The success of this deal, he added, is less about the technology but more about the people and culture, which is crucial for an open source company.
He explained: “The power of an open source company comes from how the developer community views and respects it. The Rock Stars are not the richest, but the most credible and respected developers.”
“The community takes no direction from any one single company but is brought together by its sheer belief in its leaders and their contribution to open source development as a whole,” he noted.
“The success of this US$34 billion buyout will therefore depend on whether the developer community sees it fit to support the Red Hat division within IBM or whether it decides that Red Hat has sold its open source soul to IBM.”
> The question is what Red Hat represents, that is, open source.
> Can a company remain open source when it is bought by a
> proprietary source company? This question still holds true today.”
Open source is the core of Red Hat’s DNA. The DNA. Any deviation,
devaluation of it will be a huge mistake. IBM recognizes that.

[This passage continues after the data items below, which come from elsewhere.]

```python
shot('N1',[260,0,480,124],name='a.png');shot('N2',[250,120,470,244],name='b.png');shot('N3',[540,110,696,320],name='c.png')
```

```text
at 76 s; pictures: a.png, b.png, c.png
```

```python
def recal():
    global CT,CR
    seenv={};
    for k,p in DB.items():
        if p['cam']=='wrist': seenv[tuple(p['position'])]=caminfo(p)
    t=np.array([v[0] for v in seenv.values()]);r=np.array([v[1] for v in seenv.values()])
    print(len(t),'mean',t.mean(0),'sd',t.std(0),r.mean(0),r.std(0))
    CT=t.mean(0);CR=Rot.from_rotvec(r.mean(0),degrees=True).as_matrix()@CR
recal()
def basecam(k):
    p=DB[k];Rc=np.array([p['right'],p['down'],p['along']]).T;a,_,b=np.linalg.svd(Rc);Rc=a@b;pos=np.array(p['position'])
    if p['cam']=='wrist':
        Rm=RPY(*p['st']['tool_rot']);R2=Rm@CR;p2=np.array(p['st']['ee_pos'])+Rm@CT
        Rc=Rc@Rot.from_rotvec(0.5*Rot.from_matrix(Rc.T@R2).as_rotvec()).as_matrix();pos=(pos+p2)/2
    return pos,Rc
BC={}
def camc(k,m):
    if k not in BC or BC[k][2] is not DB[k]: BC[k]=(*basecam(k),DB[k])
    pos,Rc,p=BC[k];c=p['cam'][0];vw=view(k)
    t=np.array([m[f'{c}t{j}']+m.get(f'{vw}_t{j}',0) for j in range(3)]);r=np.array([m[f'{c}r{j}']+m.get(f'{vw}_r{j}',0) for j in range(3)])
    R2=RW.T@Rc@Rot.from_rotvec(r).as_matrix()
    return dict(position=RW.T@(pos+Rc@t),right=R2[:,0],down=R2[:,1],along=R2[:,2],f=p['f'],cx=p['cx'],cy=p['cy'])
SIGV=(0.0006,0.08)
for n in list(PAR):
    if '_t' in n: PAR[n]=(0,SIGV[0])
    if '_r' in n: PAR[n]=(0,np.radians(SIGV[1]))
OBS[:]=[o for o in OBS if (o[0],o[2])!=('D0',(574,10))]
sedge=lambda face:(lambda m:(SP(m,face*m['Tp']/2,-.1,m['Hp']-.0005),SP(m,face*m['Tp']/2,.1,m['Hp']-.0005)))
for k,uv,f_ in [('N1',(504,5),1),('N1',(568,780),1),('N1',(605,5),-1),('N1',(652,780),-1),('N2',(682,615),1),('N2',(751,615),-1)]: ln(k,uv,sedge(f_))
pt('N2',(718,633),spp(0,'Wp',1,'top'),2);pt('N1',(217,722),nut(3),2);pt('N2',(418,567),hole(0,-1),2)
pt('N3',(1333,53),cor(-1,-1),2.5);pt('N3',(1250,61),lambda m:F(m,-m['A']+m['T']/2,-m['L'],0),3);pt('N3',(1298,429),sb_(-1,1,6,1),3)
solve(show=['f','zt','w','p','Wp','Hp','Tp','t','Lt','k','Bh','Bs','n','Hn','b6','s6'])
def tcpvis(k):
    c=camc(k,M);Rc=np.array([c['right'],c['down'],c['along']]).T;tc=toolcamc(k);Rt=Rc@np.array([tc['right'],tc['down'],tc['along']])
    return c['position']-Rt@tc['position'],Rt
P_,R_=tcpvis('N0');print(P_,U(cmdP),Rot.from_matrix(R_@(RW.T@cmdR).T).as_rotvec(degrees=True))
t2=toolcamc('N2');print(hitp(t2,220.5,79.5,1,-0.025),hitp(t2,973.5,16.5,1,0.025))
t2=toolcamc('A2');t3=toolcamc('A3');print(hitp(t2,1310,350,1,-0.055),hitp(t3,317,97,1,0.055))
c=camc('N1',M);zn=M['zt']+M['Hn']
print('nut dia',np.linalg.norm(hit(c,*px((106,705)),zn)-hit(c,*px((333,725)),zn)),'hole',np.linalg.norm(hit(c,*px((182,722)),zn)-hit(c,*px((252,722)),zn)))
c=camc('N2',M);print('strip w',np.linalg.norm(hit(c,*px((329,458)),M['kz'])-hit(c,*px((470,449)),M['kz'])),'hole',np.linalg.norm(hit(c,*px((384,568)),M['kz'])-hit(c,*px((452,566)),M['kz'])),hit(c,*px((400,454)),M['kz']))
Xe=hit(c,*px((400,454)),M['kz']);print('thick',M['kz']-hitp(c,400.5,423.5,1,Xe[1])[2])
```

They’ve said that clearly as well. Whoever you’ve quoted clearly
does not get how Red Hat does what we do (inspite of the suggestion
that the person was with Red Hat).
> “The success of this deal, he added, is less about the technology
> but more about the people and culture, which is crucial for an
> open source company.”
This is indeed true. The licensing (GPL etc) is the bedrock of any
open source code base. All of Red Hat’s code is open. 100%. To
make that sustainable and successful, Red Hat learned many lessons
over the last 25 years. The execution of the lessons learned is
what has made Red Hat what it is today.
> He explained: “The power of an open source company comes from
> how the developer community views and respects it. The Rock
> Stars are not the richest, but the most credible and respected
> developers.”
It is all about peer recognition not payscale not title. You do
good code, test suites, designs, artwork and your peers give you
the recognition, goes a very long way in the quality, innovativeness
and desirability of ones work.
> “The community takes no direction from any one single company
> but is brought together by its sheer belief in its leaders and
> their contribution to open source development as a whole,” he noted.
True. Very true.
> “The success of this US$34 billion buyout will therefore depend
> on whether the developer community sees it fit to support the
> Red Hat division within IBM or whether it decides that Red Hat
> has sold its open source soul to IBM.”
An unfortunate final sentence “… sold its open source soul to
IBM”. Perhaps, if it read, “the injection of the open source
development model into IBM is what is needed for the long term
viability of IBM”, would have been better.
Red Hat’s Mission statement, revised by a bottoms up process
many years ago reads:
“To be the catalyst in communities of customers, contributors,
and partners creating better technology the open source way.”
We live by this everyday. We are more than happy to share this
with our new associates in IBM.
[Disclaimer: I am a Red Hatter in Singapore. These are my comments
and not an official Red Hat statement.]